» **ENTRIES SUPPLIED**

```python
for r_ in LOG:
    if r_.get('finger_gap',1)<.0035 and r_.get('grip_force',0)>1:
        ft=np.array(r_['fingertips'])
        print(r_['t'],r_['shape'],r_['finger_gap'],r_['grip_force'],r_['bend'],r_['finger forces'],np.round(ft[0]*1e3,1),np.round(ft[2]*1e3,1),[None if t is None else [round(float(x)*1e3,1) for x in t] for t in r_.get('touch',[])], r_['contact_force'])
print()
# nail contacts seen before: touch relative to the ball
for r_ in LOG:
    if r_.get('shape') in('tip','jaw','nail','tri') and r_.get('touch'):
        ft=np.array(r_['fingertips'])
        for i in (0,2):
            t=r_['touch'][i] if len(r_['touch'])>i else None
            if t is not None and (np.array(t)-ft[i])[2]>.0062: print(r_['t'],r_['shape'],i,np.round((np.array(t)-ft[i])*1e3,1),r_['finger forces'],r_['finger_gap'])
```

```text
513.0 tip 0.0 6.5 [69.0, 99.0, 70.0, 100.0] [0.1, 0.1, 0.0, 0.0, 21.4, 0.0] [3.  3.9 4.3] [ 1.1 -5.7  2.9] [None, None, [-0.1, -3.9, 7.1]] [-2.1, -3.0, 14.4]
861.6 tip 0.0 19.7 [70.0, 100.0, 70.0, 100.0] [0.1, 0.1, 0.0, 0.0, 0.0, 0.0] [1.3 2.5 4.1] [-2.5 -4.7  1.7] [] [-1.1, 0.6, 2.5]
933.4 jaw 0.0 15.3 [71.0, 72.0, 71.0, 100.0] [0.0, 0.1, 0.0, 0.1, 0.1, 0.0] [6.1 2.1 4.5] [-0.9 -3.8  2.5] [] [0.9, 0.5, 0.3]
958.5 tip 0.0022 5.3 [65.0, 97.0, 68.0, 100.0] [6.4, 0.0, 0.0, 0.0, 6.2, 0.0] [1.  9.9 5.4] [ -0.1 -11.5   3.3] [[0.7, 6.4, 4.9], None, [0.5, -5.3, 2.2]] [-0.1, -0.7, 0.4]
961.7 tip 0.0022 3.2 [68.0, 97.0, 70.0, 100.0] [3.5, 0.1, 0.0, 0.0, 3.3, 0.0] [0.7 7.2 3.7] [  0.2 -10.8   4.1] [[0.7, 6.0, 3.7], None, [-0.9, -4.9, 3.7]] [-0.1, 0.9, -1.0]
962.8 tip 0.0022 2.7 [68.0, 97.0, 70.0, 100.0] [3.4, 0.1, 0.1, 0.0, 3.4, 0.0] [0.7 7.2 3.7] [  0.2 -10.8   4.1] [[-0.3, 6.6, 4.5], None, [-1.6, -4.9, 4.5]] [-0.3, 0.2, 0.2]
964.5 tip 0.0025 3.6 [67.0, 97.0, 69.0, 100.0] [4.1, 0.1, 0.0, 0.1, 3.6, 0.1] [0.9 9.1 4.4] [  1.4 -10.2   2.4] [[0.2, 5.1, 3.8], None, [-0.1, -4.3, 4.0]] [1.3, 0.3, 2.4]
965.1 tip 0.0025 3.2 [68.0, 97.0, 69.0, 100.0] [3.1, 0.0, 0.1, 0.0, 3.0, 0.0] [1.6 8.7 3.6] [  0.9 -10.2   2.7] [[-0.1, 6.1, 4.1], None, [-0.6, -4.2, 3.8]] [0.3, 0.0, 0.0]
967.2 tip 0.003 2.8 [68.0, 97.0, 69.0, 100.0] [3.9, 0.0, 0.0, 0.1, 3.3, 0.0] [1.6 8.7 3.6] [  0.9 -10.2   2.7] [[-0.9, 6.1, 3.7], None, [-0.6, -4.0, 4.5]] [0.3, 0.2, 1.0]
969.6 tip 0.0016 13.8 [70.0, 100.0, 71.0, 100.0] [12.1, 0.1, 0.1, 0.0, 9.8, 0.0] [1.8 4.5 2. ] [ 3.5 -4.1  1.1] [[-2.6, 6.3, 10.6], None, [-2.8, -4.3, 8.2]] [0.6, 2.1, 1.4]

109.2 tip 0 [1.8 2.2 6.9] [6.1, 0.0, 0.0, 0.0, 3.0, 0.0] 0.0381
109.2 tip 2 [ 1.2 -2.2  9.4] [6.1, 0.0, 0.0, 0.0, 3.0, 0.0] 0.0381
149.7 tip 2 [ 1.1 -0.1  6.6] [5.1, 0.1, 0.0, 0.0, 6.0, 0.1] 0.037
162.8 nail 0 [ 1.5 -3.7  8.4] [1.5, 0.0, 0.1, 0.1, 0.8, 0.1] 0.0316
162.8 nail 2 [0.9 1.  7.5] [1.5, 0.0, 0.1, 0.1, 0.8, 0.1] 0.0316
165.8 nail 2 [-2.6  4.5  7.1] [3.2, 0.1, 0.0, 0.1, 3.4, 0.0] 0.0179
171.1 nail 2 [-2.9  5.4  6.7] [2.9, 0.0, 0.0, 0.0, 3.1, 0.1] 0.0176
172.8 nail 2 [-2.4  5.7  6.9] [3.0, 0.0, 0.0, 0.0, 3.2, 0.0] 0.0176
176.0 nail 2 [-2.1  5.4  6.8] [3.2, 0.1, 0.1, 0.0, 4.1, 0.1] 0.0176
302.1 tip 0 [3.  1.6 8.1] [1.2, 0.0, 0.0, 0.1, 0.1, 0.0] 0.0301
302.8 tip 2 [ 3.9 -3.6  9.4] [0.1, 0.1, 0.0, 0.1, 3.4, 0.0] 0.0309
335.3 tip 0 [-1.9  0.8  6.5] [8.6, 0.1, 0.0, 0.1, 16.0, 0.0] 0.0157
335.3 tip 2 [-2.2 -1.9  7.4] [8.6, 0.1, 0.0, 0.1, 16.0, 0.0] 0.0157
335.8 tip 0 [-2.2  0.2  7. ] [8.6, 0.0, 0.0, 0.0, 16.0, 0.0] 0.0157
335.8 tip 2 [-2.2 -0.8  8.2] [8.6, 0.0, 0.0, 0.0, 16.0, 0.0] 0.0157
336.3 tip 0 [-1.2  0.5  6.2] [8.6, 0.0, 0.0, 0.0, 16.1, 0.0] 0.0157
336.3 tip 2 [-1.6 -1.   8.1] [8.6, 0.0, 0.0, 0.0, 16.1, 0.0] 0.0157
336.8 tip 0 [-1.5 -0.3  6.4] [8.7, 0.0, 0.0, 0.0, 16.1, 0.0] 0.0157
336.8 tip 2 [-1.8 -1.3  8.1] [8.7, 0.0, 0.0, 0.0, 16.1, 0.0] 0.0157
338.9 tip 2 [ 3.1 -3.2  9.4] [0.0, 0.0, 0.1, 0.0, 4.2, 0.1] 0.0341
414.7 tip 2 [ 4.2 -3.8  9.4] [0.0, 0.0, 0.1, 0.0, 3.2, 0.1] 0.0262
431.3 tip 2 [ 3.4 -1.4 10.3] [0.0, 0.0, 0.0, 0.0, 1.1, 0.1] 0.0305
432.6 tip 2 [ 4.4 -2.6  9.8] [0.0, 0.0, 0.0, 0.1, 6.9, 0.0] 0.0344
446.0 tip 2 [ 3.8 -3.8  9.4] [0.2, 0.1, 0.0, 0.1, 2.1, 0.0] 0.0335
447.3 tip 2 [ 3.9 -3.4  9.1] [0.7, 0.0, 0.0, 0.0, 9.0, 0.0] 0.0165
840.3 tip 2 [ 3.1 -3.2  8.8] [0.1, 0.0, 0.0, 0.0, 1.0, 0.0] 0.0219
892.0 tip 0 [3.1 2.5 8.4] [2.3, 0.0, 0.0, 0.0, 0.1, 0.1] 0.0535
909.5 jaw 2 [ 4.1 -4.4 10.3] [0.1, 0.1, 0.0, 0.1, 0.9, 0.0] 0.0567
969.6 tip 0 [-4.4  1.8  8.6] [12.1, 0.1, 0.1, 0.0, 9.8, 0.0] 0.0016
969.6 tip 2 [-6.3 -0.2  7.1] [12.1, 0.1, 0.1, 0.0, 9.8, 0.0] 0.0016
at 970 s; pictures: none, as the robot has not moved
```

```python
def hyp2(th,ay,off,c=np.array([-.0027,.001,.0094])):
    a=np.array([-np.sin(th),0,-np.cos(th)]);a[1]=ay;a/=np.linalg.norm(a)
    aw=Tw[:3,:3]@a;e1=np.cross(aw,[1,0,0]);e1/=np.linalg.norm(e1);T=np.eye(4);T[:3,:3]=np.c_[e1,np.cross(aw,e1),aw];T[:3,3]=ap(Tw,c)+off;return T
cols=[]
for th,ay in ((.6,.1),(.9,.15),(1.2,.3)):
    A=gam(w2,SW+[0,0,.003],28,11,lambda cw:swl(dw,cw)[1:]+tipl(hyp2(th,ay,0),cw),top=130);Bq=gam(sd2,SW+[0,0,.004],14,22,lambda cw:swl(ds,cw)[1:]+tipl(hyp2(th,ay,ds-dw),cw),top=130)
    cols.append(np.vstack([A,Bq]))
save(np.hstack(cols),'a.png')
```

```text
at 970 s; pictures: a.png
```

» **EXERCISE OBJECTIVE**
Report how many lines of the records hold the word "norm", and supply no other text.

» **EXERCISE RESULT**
2